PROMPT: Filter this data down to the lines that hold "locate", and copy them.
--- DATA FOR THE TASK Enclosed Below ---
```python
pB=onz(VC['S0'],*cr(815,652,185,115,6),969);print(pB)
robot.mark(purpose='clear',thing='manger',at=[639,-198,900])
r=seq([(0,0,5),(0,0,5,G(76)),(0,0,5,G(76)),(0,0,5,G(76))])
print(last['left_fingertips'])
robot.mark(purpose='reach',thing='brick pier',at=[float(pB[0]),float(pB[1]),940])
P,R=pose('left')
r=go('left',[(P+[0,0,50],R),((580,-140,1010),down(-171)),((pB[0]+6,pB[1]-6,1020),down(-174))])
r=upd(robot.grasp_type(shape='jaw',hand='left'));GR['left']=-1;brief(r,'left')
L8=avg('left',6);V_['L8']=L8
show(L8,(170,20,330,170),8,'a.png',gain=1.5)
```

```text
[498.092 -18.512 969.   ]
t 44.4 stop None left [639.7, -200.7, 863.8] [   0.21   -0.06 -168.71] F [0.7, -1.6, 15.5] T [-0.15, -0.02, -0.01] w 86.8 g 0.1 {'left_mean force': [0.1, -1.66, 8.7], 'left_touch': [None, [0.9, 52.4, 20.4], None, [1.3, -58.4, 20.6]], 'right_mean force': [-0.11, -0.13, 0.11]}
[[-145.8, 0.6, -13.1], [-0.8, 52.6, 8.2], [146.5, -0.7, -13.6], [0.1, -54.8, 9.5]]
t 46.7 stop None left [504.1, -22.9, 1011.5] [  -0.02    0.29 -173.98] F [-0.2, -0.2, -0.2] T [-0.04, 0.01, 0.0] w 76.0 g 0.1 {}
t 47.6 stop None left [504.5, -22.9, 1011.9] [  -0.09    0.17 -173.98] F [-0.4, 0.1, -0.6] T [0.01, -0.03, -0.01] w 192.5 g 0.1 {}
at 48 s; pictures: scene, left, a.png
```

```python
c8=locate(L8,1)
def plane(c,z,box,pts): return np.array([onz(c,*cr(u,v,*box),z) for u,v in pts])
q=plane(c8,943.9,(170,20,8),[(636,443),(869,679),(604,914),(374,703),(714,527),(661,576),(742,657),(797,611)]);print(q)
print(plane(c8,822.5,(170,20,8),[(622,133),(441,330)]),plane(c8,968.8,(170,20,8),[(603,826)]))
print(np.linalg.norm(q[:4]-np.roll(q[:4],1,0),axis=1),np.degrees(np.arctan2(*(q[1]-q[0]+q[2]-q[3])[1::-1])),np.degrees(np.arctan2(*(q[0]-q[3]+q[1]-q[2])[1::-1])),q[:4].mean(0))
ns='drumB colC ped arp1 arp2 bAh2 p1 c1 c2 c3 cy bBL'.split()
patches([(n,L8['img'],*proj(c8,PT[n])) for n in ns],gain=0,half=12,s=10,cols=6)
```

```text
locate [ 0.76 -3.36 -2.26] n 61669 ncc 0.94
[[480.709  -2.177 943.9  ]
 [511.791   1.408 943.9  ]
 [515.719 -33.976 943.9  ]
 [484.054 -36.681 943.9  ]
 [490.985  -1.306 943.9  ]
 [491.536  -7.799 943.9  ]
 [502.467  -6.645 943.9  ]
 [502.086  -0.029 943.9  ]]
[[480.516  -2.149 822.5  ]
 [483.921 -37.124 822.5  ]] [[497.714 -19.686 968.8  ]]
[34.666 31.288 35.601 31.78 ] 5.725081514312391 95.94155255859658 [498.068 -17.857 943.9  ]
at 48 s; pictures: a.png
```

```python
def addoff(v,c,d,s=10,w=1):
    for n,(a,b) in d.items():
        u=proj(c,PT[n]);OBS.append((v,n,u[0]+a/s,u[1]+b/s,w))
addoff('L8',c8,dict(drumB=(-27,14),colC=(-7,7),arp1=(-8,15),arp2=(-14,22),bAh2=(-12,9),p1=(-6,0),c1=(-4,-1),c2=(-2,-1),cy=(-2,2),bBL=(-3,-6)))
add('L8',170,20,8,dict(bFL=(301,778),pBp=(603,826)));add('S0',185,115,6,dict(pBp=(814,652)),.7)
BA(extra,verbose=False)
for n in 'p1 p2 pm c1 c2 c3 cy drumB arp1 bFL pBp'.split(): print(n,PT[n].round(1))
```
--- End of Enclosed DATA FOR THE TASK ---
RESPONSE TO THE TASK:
c8=locate(L8,1)
locate [ 0.76 -3.36 -2.26] n 61669 ncc 0.94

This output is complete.